Article One Partners LLC, an online community that works to validate or invalidate patents by offering cash compensation, says it has uncovered prior art in the JSA Technologies patent that covers the account to account transfer of funds between networks via the Internet. That could invalidate the patent that impacts campus card programs that use the Web to reload money to student accounts from other bank accounts.
Article One’s study for the patent held by JSA “uncovered a broad range of prior art references, including two references that each separately can show the patent to be invalid under the strongest level of invalidity evidence, called anticipation,” says the Article One report.
Prior art is evidence that the patented process, in this case JSA’s patent covering account transfers via the Internet, was in use prior to the patent being issued. As Article One says, such evidence could “come from published content anywhere in the world and in any language, including: previous patents; news or academic publications; non-digitized documents such as textbooks; or any public document provided to others, including conference or academic papers and business materials.”
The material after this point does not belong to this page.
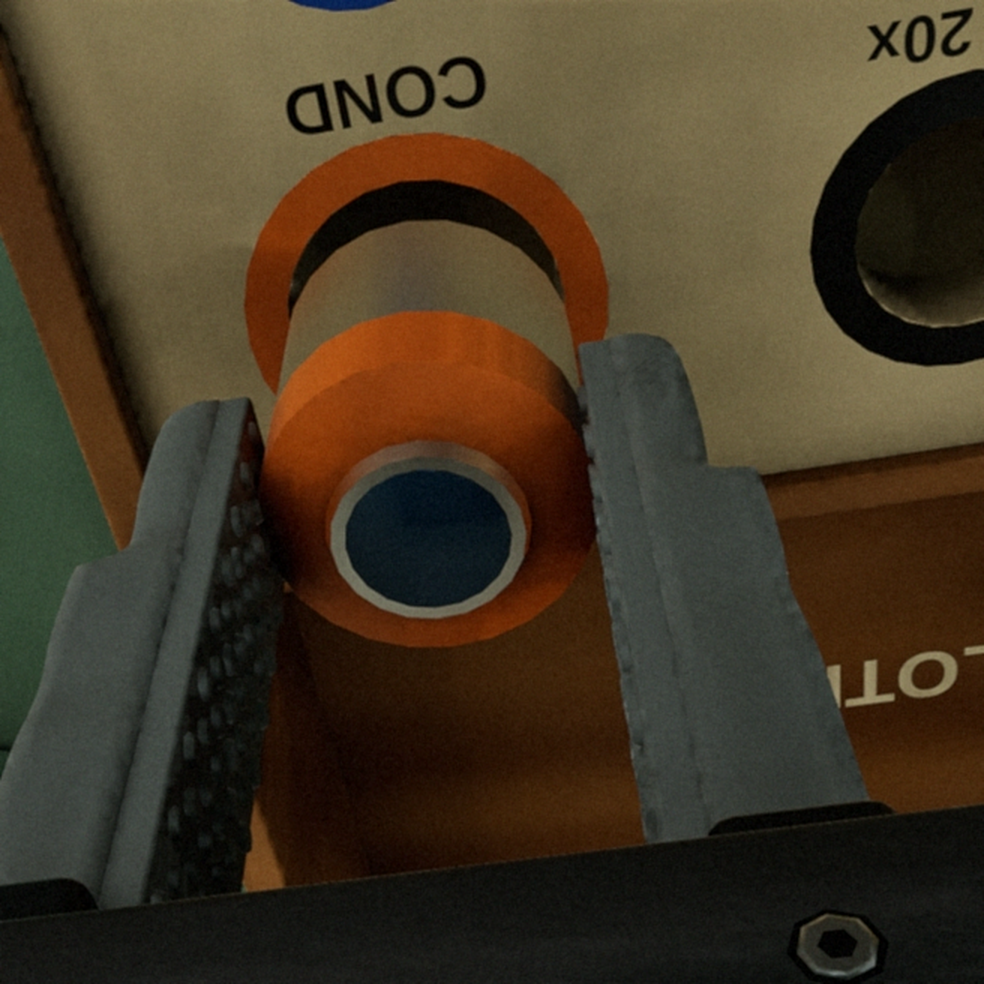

According to Article One’s JSA study, “(it) uncovered new dramatic invalidating prior art that extensive traditional prior art searches didn’t produce … (including) two separate paths to invalidity under ‘102 anticipation,’ including a U.S. patent, and obscure publications about a product offered in 1997. ” JSA started the patent process in 1998.
Article One has named two advisors who identified the prior art evidence “and will share the monetary reward.”
However, Article One points out that “only a U.S. federal court or the U.S. Patent Office can invalidate a U.S. patent. Article One announces only its own decision for the outcome of Studies—based on its analysis of the prior art for purposes of determining winners to its Patent Studies. A court or the Patent Office may disagree with Article One’s decision. While Article One obtains outside counsel verification, Article One’s invalidity position is not a legal opinion.”
Jim Doyle, JSA’s vice president of operations, said he had not seen the report and therefore could not comment.